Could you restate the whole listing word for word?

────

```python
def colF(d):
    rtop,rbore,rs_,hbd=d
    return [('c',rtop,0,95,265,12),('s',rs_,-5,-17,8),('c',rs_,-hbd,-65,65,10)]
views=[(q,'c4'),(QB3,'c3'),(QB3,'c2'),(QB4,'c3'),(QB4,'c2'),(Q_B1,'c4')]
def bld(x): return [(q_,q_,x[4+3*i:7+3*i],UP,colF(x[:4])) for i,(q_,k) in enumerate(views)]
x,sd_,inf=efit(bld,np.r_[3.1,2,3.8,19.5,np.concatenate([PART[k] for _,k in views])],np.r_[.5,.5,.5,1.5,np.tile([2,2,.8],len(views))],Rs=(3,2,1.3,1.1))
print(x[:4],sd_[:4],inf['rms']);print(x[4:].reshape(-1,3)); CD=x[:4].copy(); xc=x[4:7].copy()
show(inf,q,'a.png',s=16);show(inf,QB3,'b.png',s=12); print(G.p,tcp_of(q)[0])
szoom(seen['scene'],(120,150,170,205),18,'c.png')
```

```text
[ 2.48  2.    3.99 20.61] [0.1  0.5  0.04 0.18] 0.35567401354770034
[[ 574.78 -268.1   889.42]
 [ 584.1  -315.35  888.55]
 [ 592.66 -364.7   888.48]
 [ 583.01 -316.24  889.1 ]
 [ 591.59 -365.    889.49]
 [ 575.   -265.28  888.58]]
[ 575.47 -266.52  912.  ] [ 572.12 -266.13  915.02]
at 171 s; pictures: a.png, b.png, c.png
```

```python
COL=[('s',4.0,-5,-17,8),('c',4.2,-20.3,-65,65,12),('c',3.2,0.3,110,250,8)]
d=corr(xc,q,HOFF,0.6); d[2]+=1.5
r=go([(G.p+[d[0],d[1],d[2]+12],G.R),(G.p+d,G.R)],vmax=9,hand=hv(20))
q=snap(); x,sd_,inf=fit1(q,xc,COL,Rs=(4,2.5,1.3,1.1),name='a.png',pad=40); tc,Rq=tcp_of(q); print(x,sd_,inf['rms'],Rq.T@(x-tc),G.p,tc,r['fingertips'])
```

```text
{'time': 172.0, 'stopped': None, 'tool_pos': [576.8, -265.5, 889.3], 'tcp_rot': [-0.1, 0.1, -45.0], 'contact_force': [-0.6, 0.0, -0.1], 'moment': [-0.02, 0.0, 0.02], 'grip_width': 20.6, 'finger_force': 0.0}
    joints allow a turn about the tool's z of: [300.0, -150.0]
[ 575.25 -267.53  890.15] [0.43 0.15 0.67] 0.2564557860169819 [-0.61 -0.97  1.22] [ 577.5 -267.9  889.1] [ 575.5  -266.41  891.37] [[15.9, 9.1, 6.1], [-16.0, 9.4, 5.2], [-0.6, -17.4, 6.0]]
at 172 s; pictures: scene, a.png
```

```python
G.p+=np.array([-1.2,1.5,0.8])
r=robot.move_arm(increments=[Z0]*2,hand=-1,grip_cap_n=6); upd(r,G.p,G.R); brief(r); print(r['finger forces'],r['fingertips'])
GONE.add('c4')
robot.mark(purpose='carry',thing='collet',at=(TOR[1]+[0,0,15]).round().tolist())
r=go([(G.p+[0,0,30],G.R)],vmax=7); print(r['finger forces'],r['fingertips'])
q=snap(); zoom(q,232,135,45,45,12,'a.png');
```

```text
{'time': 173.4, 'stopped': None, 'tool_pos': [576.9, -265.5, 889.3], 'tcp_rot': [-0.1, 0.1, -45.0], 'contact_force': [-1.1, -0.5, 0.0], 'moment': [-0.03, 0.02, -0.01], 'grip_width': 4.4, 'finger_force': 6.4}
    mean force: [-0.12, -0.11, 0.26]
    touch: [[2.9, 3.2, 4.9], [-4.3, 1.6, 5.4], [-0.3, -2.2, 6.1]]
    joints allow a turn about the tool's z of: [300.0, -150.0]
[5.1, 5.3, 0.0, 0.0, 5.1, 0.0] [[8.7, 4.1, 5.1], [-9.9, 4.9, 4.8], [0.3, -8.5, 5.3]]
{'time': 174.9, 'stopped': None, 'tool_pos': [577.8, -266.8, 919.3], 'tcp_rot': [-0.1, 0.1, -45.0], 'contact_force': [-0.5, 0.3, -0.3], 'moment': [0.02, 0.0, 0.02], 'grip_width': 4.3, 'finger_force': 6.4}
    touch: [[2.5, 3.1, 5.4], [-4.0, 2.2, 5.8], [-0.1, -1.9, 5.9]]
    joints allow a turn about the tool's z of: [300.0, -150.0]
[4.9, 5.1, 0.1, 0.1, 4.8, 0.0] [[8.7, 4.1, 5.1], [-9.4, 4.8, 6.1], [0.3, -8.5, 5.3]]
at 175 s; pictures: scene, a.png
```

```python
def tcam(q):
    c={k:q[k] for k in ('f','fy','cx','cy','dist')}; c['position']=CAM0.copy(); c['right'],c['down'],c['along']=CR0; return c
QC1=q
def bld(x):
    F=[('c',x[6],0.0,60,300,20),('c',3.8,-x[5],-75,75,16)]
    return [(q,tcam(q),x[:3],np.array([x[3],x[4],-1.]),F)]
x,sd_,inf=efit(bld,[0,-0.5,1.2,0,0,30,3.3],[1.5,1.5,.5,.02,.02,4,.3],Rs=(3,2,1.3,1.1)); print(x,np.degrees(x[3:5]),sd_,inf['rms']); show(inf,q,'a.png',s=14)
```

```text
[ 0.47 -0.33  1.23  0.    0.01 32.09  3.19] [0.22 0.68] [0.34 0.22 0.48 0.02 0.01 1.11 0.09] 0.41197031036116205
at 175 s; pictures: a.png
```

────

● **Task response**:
```python
def colF(d):
    rtop,rbore,rs_,hbd=d
    return [('c',rtop,0,95,265,12),('s',rs_,-5,-17,8),('c',rs_,-hbd,-65,65,10)]
views=[(q,'c4'),(QB3,'c3'),(QB3,'c2'),(QB4,'c3'),(QB4,'c2'),(Q_B1,'c4')]
def bld(x): return [(q_,q_,x[4+3*i:7+3*i],UP,colF(x[:4])) for i,(q_,k) in enumerate(views)]
x,sd_,inf=efit(bld,np.r_[3.1,2,3.8,19.5,np.concatenate([PART[k] for _,k in views])],np.r_[.5,.5,.5,1.5,np.tile([2,2,.8],len(views))],Rs=(3,2,1.3,1.1))
print(x[:4],sd_[:4],inf['rms']);print(x[4:].reshape(-1,3)); CD=x[:4].copy(); xc=x[4:7].copy()
show(inf,q,'a.png',s=16);show(inf,QB3,'b.png',s=12); print(G.p,tcp_of(q)[0])
szoom(seen['scene'],(120,150,170,205),18,'c.png')
```

```text
[ 2.48  2.    3.99 20.61] [0.1  0.5  0.04 0.18] 0.35567401354770034
[[ 574.78 -268.1   889.42]
 [ 584.1  -315.35  888.55]
 [ 592.66 -364.7   888.48]
 [ 583.01 -316.24  889.1 ]
 [ 591.59 -365.    889.49]
 [ 575.   -265.28  888.58]]
[ 575.47 -266.52  912.  ] [ 572.12 -266.13  915.02]
at 171 s; pictures: a.png, b.png, c.png
```

```python
COL=[('s',4.0,-5,-17,8),('c',4.2,-20.3,-65,65,12),('c',3.2,0.3,110,250,8)]
d=corr(xc,q,HOFF,0.6); d[2]+=1.5
r=go([(G.p+[d[0],d[1],d[2]+12],G.R),(G.p+d,G.R)],vmax=9,hand=hv(20))
q=snap(); x,sd_,inf=fit1(q,xc,COL,Rs=(4,2.5,1.3,1.1),name='a.png',pad=40); tc,Rq=tcp_of(q); print(x,sd_,inf['rms'],Rq.T@(x-tc),G.p,tc,r['fingertips'])
```

```text
{'time': 172.0, 'stopped': None, 'tool_pos': [576.8, -265.5, 889.3], 'tcp_rot': [-0.1, 0.1, -45.0], 'contact_force': [-0.6, 0.0, -0.1], 'moment': [-0.02, 0.0, 0.02], 'grip_width': 20.6, 'finger_force': 0.0}
    joints allow a turn about the tool's z of: [300.0, -150.0]
[ 575.25 -267.53  890.15] [0.43 0.15 0.67] 0.2564557860169819 [-0.61 -0.97  1.22] [ 577.5 -267.9  889.1] [ 575.5  -266.41  891.37] [[15.9, 9.1, 6.1], [-16.0, 9.4, 5.2], [-0.6, -17.4, 6.0]]
at 172 s; pictures: scene, a.png
```

```python
G.p+=np.array([-1.2,1.5,0.8])
r=robot.move_arm(increments=[Z0]*2,hand=-1,grip_cap_n=6); upd(r,G.p,G.R); brief(r); print(r['finger forces'],r['fingertips'])
GONE.add('c4')
robot.mark(purpose='carry',thing='collet',at=(TOR[1]+[0,0,15]).round().tolist())
r=go([(G.p+[0,0,30],G.R)],vmax=7); print(r['finger forces'],r['fingertips'])
q=snap(); zoom(q,232,135,45,45,12,'a.png');
```

```text
{'time': 173.4, 'stopped': None, 'tool_pos': [576.9, -265.5, 889.3], 'tcp_rot': [-0.1, 0.1, -45.0], 'contact_force': [-1.1, -0.5, 0.0], 'moment': [-0.03, 0.02, -0.01], 'grip_width': 4.4, 'finger_force': 6.4}
    mean force: [-0.12, -0.11, 0.26]
    touch: [[2.9, 3.2, 4.9], [-4.3, 1.6, 5.4], [-0.3, -2.2, 6.1]]
    joints allow a turn about the tool's z of: [300.0, -150.0]
[5.1, 5.3, 0.0, 0.0, 5.1, 0.0] [[8.7, 4.1, 5.1], [-9.9, 4.9, 4.8], [0.3, -8.5, 5.3]]
{'time': 174.9, 'stopped': None, 'tool_pos': [577.8, -266.8, 919.3], 'tcp_rot': [-0.1, 0.1, -45.0], 'contact_force': [-0.5, 0.3, -0.3], 'moment': [0.02, 0.0, 0.02], 'grip_width': 4.3, 'finger_force': 6.4}
    touch: [[2.5, 3.1, 5.4], [-4.0, 2.2, 5.8], [-0.1, -1.9, 5.9]]
    joints allow a turn about the tool's z of: [300.0, -150.0]
[4.9, 5.1, 0.1, 0.1, 4.8, 0.0] [[8.7, 4.1, 5.1], [-9.4, 4.8, 6.1], [0.3, -8.5, 5.3]]
at 175 s; pictures: scene, a.png
```

```python
def tcam(q):
    c={k:q[k] for k in ('f','fy','cx','cy','dist')}; c['position']=CAM0.copy(); c['right'],c['down'],c['along']=CR0; return c
QC1=q
def bld(x):
    F=[('c',x[6],0.0,60,300,20),('c',3.8,-x[5],-75,75,16)]
    return [(q,tcam(q),x[:3],np.array([x[3],x[4],-1.]),F)]
x,sd_,inf=efit(bld,[0,-0.5,1.2,0,0,30,3.3],[1.5,1.5,.5,.02,.02,4,.3],Rs=(3,2,1.3,1.1)); print(x,np.degrees(x[3:5]),sd_,inf['rms']); show(inf,q,'a.png',s=14)
```

```text
[ 0.47 -0.33  1.23  0.    0.01 32.09  3.19] [0.22 0.68] [0.34 0.22 0.48 0.02 0.01 1.11 0.09] 0.41197031036116205
at 175 s; pictures: a.png
```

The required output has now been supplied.